Iwasa is a TED senior fellow, and has spoken about animation in molecular biology at both TED and TEDx conferences. She has also contributed to TED-Ed.

=== Publications ===
Iwasa's work has been published in scientific journals including Nature, Science, and Cell, as well as the New York Times.

Iwasa's knowledge of cellular animation has also led her to publish several different works of scientific literature. Her work with Robert Savage's Lab led to her first publication in 1999 in Development Genes and Evolution, "The leech hunchback protein is expressed in the epithelium and CNS but not in the segmental precursor lineages", with co-authors Suver and Savage. Iwasa's work with Savage focused on identifying regulatory genes engaged in the formation of segment patterns in annelids, investigating a gene in leeches called Leech Zinc Finger II (LZF2), considered to be an orthologue of the hunchback (hb) gene in Drosophila. Iwasa, Savage, and Suver concluded that LZF2 likely plays an important part in the morphological progressions of gastrulation and the specification of the central nervous system in leeches but does not contribute to the formation of anteroposterior patterns.
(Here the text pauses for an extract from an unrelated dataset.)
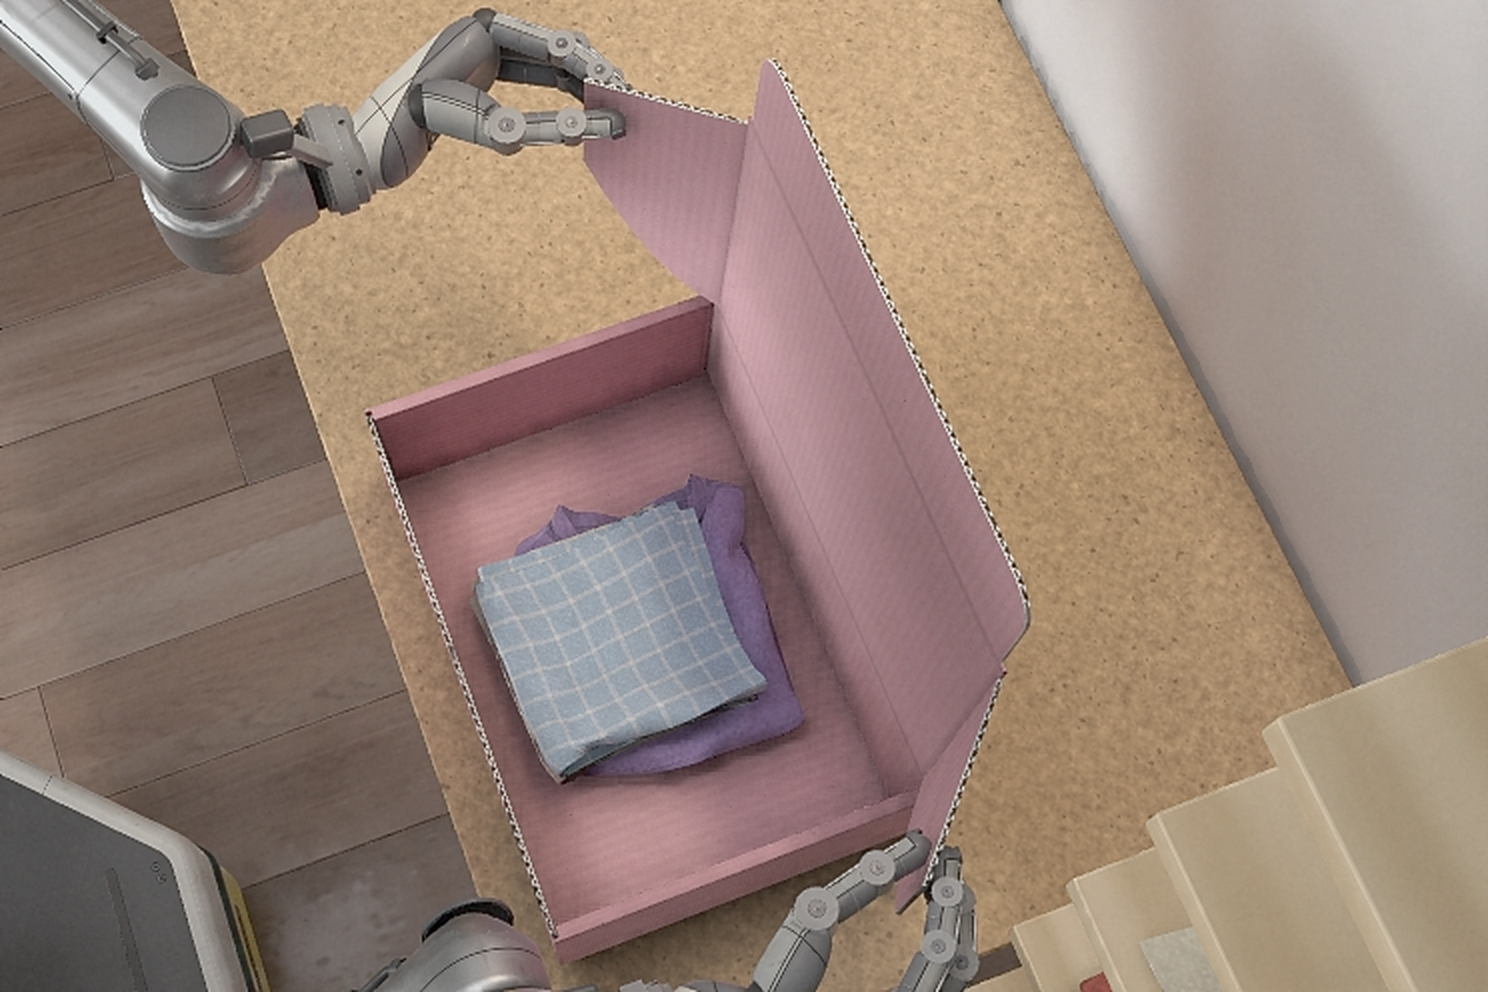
In 2007, she published an article on her research at the University of California with Mullins, "Spatial and temporal relationships between actin-filament nucleation, capping, and disassembly." Her study with Mullins focused on the lamellipodial network. They concluded that the lamellipodial network incorporates the Arp 2/3 complex and capping proteins during initial assembly, but dismisses these complexes long before the lamellipodial network is actually disassembled. They also reported that the network does not use cofilin, twinfilin, and tropomyosin in assembly. Instead, these factors play a role in the network's size.
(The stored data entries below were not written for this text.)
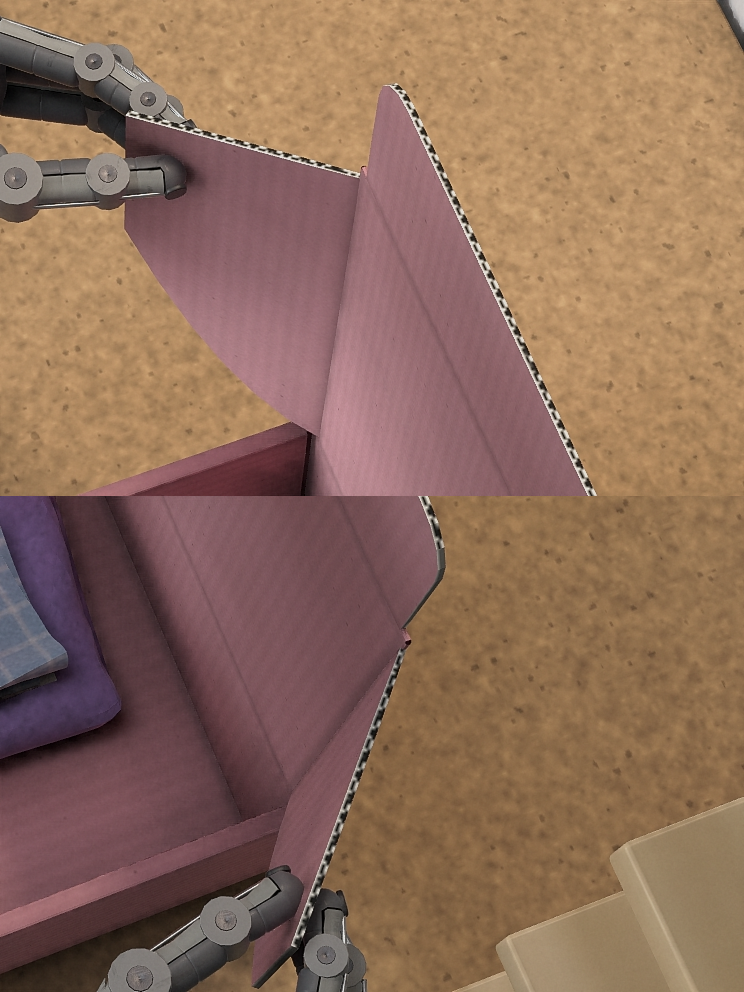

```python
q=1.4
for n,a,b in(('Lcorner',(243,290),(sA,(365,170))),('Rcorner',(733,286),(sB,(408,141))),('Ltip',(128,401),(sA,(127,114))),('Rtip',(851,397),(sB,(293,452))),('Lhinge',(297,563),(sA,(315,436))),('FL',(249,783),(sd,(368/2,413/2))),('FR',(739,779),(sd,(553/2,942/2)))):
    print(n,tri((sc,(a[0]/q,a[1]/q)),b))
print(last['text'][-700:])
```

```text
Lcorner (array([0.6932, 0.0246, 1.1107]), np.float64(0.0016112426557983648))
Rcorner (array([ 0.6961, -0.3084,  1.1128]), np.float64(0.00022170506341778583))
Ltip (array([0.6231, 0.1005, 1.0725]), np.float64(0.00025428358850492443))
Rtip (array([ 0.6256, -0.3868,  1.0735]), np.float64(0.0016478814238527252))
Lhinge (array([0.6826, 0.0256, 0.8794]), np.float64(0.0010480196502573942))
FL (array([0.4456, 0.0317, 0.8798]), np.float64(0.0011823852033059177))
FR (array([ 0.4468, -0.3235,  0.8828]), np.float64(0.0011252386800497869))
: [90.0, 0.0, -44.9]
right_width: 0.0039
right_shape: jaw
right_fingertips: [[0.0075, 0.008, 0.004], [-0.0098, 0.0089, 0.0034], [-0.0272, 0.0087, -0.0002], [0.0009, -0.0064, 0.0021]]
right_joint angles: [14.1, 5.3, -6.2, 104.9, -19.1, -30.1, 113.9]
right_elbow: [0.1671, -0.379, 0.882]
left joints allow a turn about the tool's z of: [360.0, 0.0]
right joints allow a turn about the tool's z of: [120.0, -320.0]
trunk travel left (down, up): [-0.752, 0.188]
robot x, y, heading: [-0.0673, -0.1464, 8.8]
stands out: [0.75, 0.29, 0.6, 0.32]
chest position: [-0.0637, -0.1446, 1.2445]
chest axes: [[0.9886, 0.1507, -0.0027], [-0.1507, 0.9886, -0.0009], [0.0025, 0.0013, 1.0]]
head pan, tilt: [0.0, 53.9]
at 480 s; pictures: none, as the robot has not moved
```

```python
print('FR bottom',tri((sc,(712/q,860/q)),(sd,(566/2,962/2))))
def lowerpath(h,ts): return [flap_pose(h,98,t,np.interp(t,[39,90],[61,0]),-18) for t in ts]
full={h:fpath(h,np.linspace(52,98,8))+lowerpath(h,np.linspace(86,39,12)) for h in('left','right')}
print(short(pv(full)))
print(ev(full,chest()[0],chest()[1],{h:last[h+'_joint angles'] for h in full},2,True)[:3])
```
In 2010, she published "Animating the model figure" in Trends in Cell Biology. In this article, she points out the importance of animations in revealing and teaching scientific concepts, explaining that students are shown to retain more information and show more interest in the material when animations are incorporated into the curriculum. She also pushed the invention of animation software engineered exclusively for the scientific research community.

In 2015, Iwasa and Wallace Marshal co-authored Karp's Cell and Molecular Biology: Concepts and Experiments by Gerald Karp.

In 2016, Iwasa published "The Scientist as Illustrator" in Trends in Immunology, in which she describes the role of animation in science and discusses the importance of visualization.

== Recognition and honors ==
From 1999 to 2004, Iwasa was honoured as a member of the NSF Graduate Fellowship. From 2006 to 2008, she was a member of the NSF Discpery Corps Postgraduate Fellowship. In 2008, she earned an honourable mention for her entry into the AAAS International Science & Engineering Visualization Challenge. In 2012, she was listed as one of Fast Companys "100 Most Creative People." In 2014, she was recognized as a TED Fellow, a FASEB BioArt Winner, and one of Foreign Policy Magazines "100 Leading Global Thinkers." In 2016, the University of Utah credited Iwasa as an Entrepreneurial Faculty Scholar. In 2017, she was honoured as a TED Senior Fellow.

Iwasa has also played an important role in promoting the use of scientific visualization in education. Through workshops, lectures, and online educational platforms, she has encouraged scientists and students to use animation as a tool to better explain biological processes. Her work highlights how visual storytelling can make complex molecular mechanisms more accessible to both researchers and the public.

In 2012, Iwasa was ranked 25th in the "100 most creative people" by FastCompany.